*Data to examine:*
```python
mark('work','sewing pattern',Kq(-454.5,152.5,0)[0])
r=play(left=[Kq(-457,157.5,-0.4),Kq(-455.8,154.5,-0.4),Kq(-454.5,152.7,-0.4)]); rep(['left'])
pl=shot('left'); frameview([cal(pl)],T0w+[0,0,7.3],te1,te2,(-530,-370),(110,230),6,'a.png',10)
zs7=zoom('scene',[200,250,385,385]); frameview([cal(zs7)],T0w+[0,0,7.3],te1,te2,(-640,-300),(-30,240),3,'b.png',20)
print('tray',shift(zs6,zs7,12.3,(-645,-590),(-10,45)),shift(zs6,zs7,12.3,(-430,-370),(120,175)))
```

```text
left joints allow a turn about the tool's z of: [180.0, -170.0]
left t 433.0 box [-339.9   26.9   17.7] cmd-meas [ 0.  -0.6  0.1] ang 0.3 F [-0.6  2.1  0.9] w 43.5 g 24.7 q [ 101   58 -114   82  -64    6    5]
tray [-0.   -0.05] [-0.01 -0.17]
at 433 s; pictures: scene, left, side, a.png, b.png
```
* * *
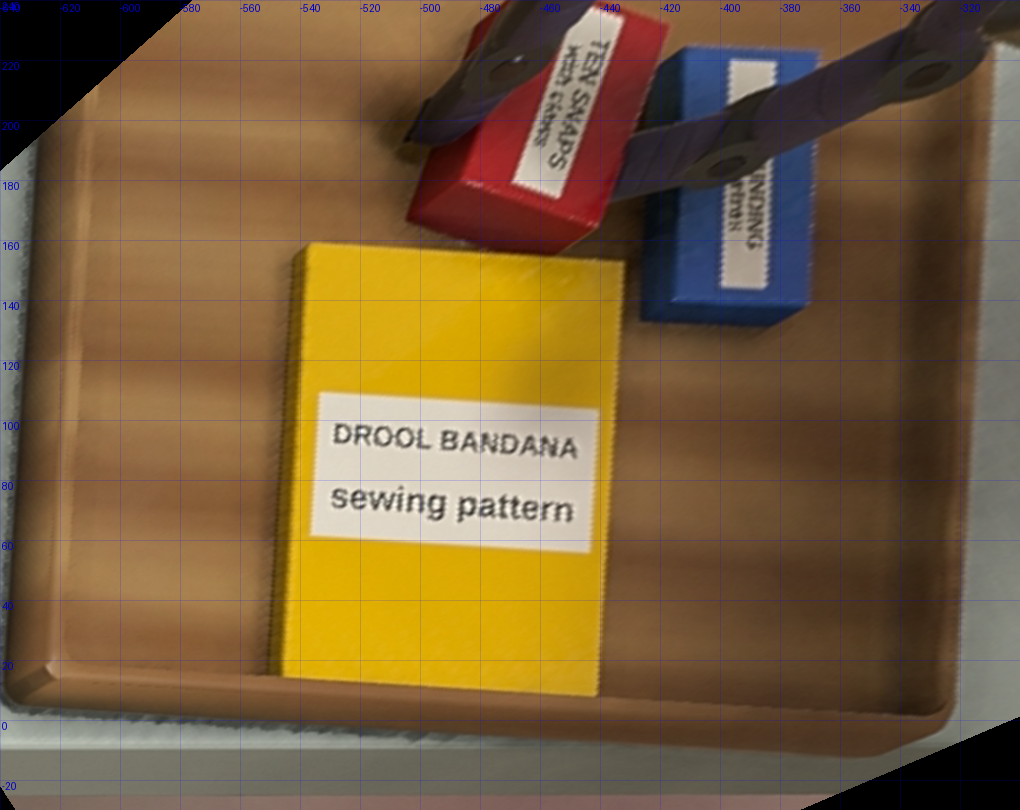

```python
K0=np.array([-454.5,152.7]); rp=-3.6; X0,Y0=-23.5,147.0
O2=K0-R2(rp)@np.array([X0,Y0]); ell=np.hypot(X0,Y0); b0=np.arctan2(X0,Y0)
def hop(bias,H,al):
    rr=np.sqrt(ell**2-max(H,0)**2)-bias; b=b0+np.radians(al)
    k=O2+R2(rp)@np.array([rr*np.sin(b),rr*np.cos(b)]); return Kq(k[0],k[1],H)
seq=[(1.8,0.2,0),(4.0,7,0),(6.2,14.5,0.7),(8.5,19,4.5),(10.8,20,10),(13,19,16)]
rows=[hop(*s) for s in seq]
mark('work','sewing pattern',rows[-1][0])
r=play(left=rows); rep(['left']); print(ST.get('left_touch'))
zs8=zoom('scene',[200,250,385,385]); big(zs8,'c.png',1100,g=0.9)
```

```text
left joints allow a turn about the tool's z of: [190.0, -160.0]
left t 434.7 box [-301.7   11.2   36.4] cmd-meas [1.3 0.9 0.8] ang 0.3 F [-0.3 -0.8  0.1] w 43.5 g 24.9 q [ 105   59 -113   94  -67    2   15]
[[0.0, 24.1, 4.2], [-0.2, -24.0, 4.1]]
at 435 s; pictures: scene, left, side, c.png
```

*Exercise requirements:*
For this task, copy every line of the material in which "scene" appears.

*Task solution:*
zs7=zoom('scene',[200,250,385,385]); frameview([cal(zs7)],T0w+[0,0,7.3],te1,te2,(-640,-300),(-30,240),3,'b.png',20)
at 433 s; pictures: scene, left, side, a.png, b.png
zs8=zoom('scene',[200,250,385,385]); big(zs8,'c.png',1100,g=0.9)
at 435 s; pictures: scene, left, side, c.png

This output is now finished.